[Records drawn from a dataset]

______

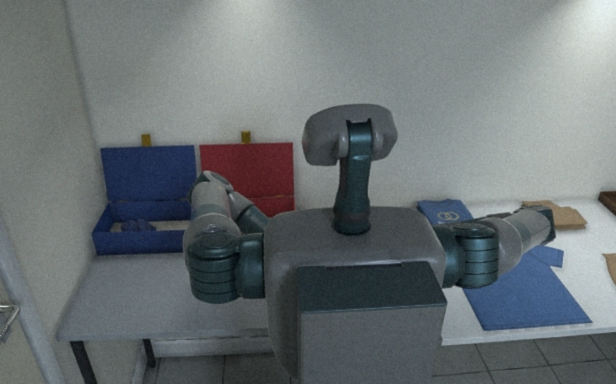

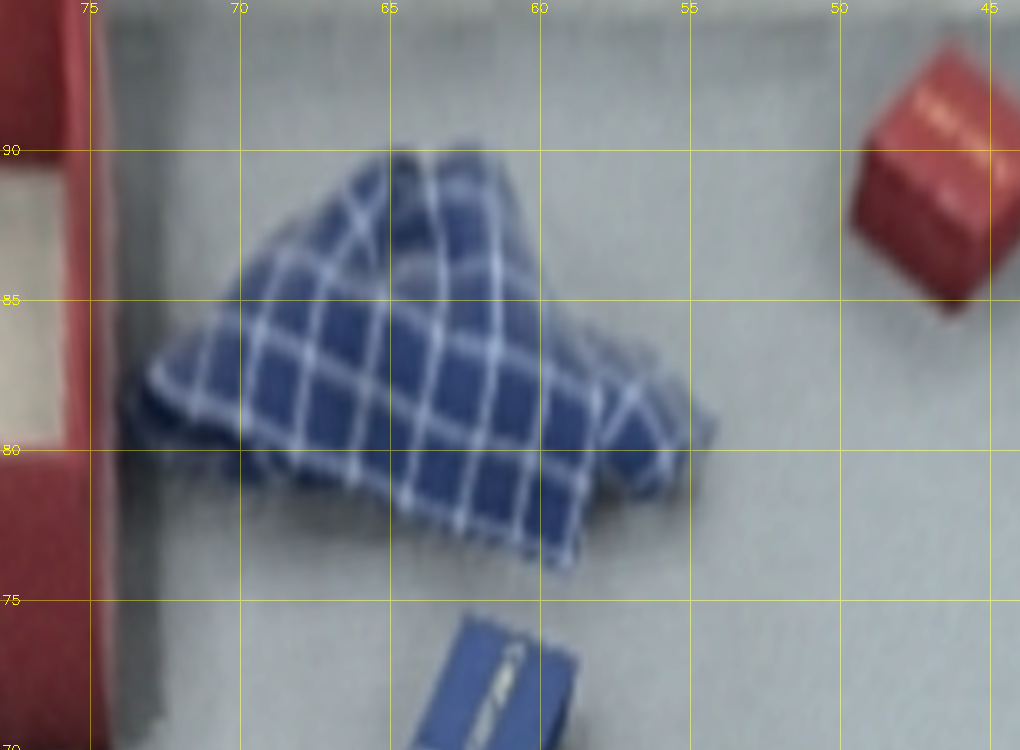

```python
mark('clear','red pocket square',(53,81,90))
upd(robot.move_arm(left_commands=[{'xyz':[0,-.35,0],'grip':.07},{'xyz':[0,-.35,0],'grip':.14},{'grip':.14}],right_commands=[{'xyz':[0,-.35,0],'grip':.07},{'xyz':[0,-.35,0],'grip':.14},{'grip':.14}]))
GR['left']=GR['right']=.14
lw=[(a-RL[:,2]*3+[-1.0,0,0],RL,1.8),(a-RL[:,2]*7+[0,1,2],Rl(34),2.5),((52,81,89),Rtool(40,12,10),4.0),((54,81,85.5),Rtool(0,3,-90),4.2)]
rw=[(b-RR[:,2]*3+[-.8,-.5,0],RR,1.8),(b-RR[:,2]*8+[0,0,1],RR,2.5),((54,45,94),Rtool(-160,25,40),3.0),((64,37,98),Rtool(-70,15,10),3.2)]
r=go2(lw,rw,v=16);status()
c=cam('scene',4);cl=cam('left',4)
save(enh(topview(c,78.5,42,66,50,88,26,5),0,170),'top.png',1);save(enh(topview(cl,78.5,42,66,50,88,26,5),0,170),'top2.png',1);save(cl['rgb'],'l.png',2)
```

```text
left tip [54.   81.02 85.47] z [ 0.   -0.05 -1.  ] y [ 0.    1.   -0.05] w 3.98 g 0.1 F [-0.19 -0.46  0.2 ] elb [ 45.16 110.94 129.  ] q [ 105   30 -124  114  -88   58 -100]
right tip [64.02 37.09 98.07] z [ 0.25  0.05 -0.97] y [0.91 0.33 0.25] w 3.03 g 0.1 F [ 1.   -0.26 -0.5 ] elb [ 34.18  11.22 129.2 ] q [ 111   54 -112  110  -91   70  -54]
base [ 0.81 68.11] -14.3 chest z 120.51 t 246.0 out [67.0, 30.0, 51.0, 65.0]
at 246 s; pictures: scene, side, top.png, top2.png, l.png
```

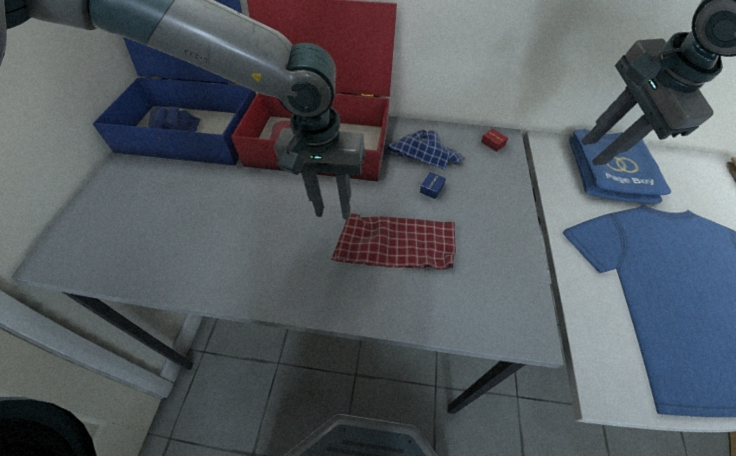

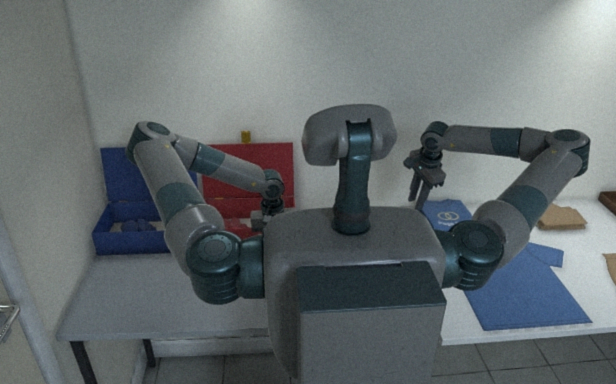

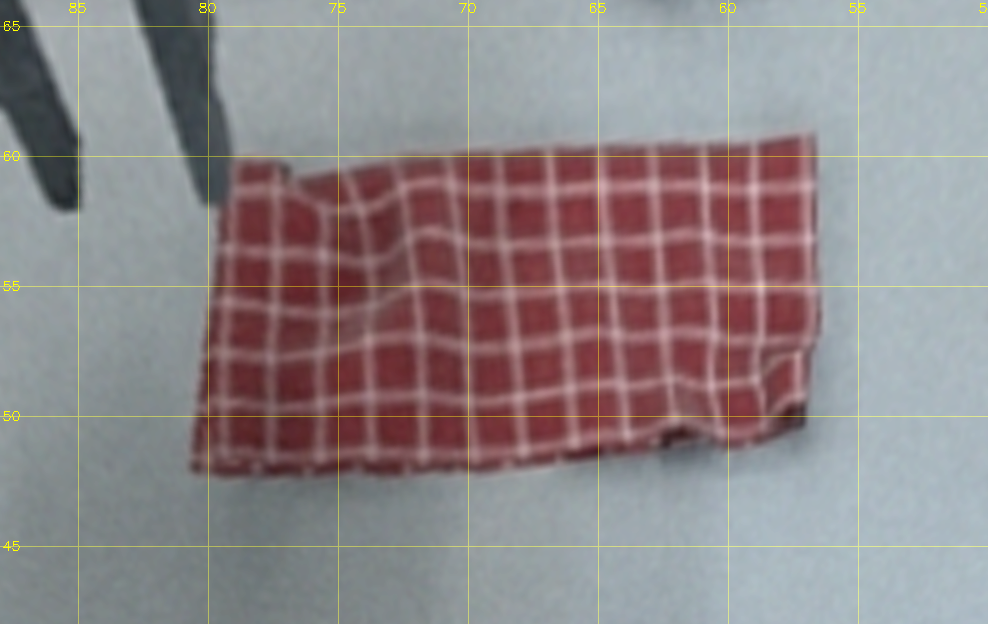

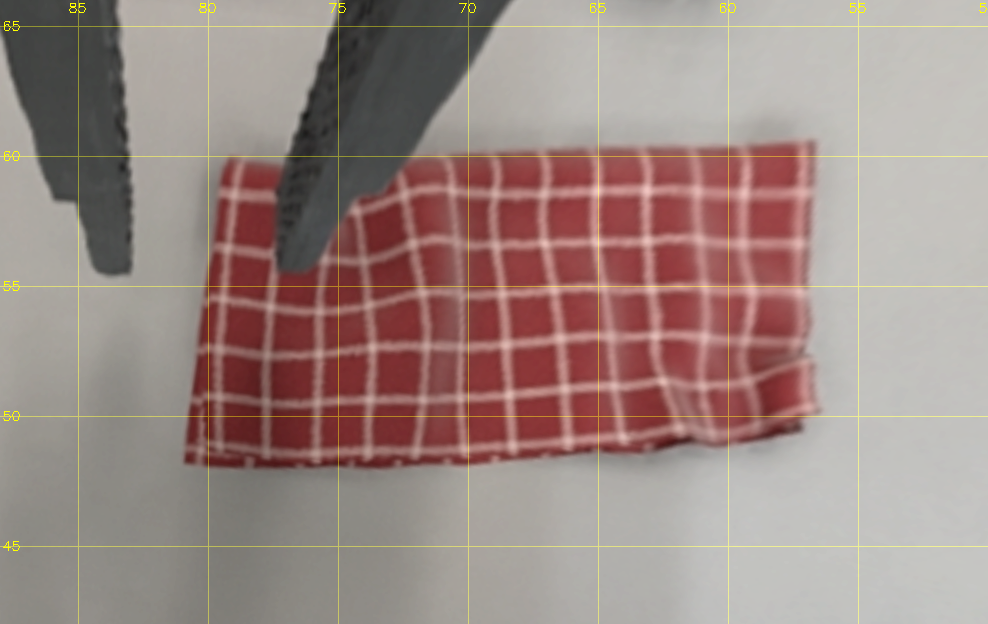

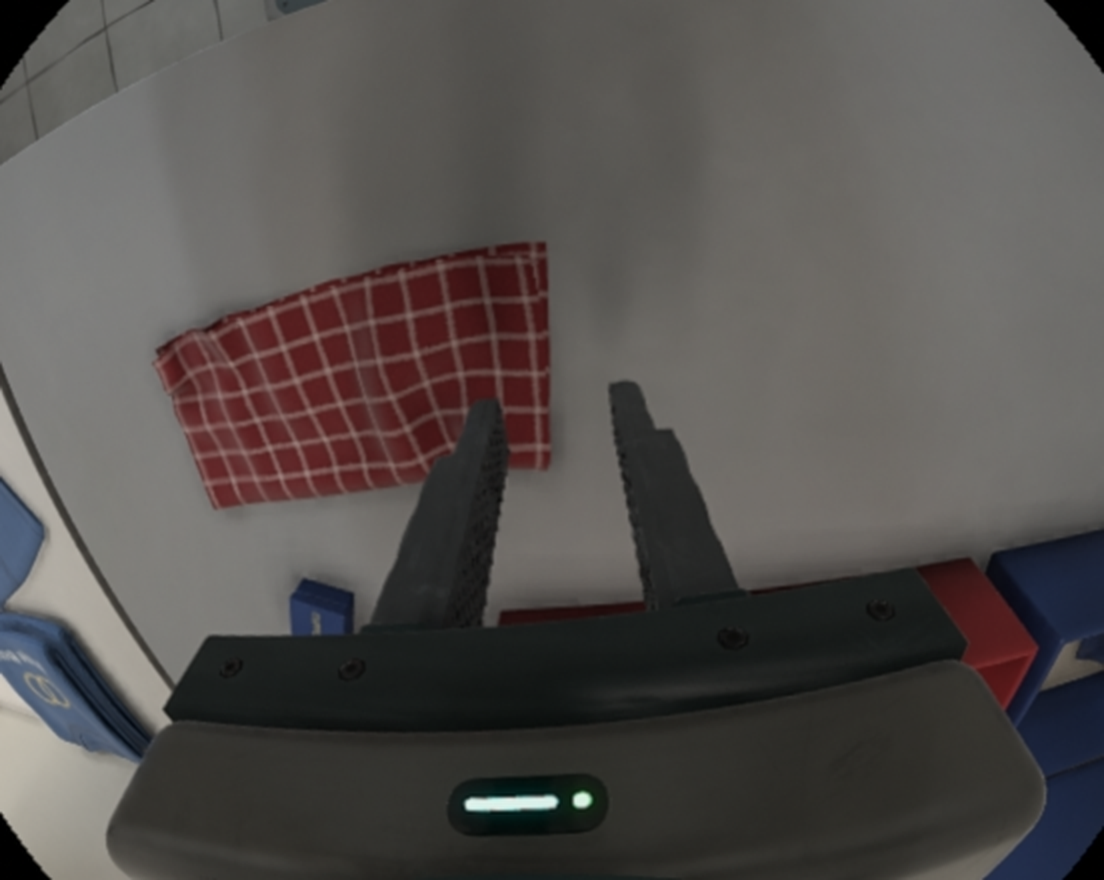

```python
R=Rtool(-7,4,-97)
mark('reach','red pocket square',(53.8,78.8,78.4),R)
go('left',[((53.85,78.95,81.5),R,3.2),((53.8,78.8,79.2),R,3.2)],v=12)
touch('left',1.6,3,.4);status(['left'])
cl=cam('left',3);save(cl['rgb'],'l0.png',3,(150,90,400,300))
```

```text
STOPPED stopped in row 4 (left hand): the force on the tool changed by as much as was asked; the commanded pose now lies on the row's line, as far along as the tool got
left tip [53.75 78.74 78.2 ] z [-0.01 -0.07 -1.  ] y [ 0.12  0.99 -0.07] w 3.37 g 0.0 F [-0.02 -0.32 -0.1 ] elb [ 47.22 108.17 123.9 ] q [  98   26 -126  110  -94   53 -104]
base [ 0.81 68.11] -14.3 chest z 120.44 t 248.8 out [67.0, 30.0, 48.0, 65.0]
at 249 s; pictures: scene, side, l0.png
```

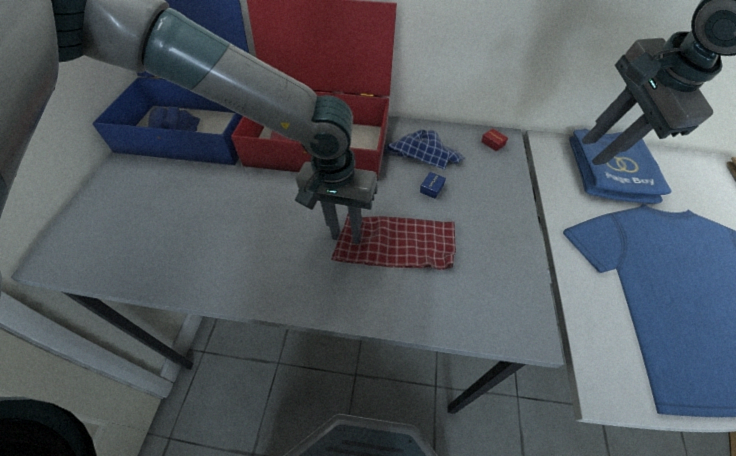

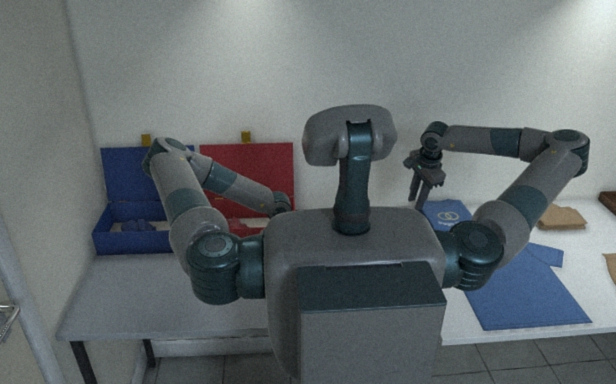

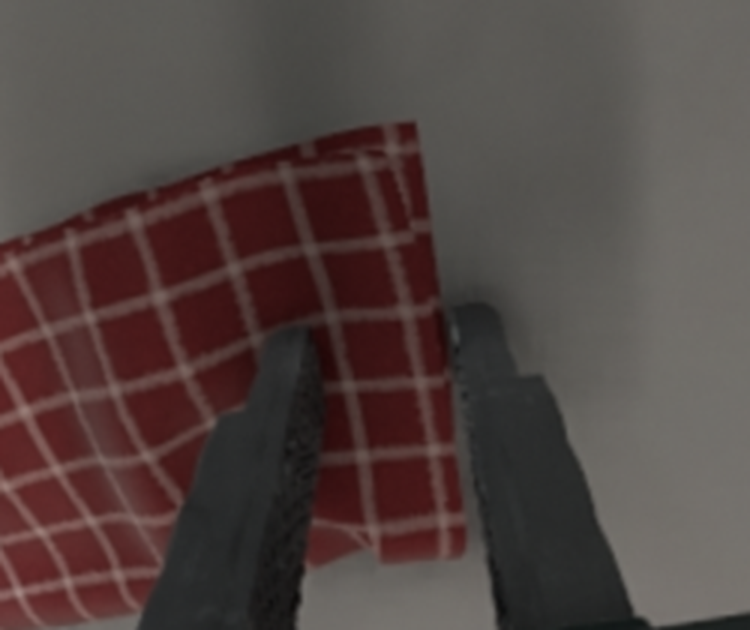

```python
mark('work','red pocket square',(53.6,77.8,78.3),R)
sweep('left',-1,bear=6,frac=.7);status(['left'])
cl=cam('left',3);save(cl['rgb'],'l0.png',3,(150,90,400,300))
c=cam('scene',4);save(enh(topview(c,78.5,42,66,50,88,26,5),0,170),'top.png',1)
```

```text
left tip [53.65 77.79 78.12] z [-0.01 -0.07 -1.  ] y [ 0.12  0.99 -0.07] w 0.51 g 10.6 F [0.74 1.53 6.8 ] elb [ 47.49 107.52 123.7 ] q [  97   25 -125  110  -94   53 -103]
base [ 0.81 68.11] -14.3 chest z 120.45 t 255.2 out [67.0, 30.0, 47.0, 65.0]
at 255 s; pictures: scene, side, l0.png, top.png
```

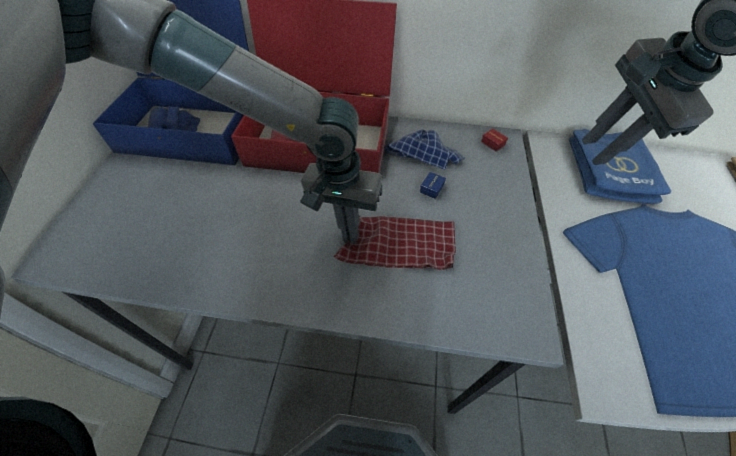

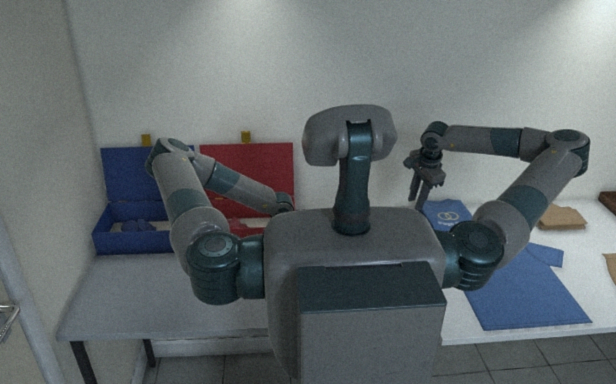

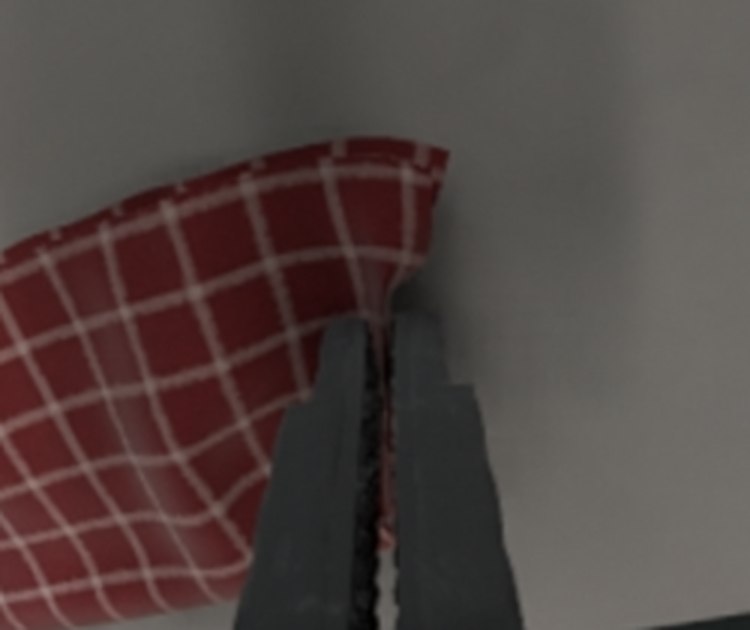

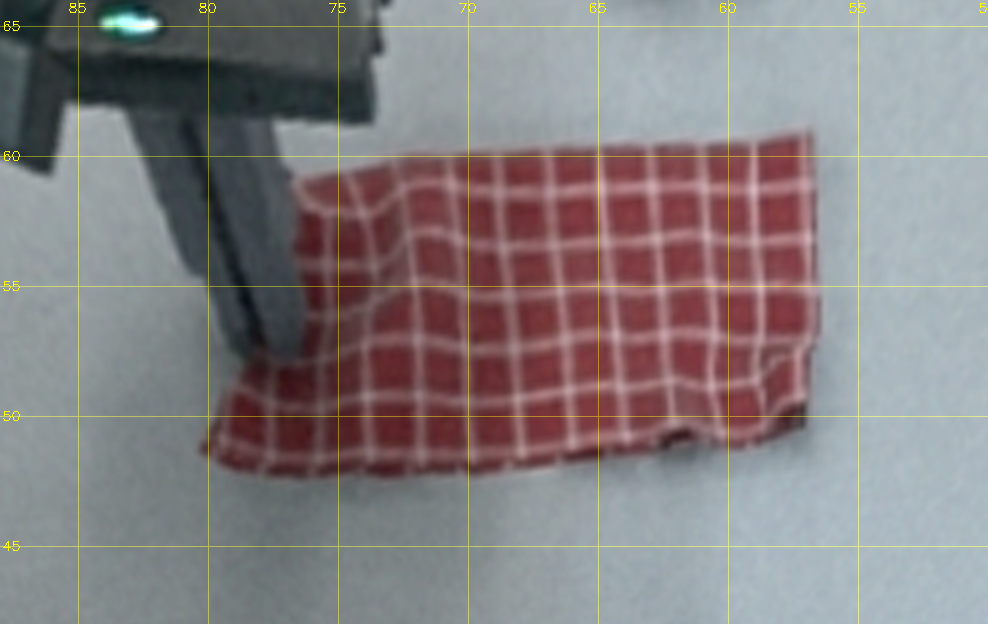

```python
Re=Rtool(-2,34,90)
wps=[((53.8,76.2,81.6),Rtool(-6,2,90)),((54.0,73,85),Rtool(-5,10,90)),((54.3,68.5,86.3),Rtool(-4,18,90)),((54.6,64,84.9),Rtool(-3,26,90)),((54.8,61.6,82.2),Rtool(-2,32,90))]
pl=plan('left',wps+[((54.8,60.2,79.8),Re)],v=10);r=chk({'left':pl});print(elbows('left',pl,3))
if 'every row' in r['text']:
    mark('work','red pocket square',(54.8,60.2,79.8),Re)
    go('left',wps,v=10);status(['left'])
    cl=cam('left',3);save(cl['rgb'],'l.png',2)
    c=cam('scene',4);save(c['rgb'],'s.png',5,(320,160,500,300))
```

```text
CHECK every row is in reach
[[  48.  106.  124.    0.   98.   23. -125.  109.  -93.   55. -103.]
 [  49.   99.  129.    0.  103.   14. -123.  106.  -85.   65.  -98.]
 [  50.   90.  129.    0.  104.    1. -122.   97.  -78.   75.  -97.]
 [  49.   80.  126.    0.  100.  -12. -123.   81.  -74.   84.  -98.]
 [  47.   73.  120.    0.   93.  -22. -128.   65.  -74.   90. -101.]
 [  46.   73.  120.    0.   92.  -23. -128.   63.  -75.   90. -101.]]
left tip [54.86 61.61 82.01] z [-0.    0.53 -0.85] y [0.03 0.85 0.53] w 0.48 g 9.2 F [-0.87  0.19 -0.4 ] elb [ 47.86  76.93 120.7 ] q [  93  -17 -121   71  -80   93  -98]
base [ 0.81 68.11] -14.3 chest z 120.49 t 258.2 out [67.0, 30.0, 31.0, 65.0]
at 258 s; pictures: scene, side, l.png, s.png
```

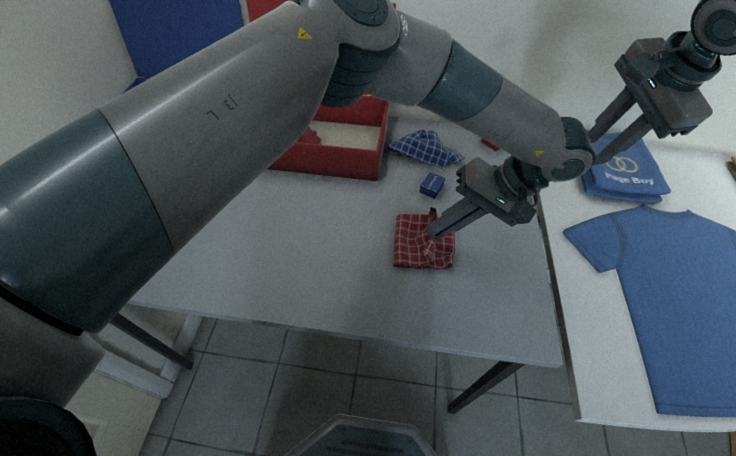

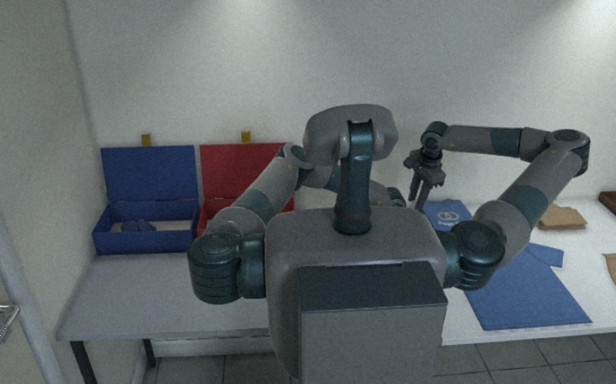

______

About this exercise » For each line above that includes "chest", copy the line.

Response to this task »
base [ 0.81 68.11] -14.3 chest z 120.51 t 246.0 out [67.0, 30.0, 51.0, 65.0]
base [ 0.81 68.11] -14.3 chest z 120.44 t 248.8 out [67.0, 30.0, 48.0, 65.0]
base [ 0.81 68.11] -14.3 chest z 120.45 t 255.2 out [67.0, 30.0, 47.0, 65.0]
base [ 0.81 68.11] -14.3 chest z 120.49 t 258.2 out [67.0, 30.0, 31.0, 65.0]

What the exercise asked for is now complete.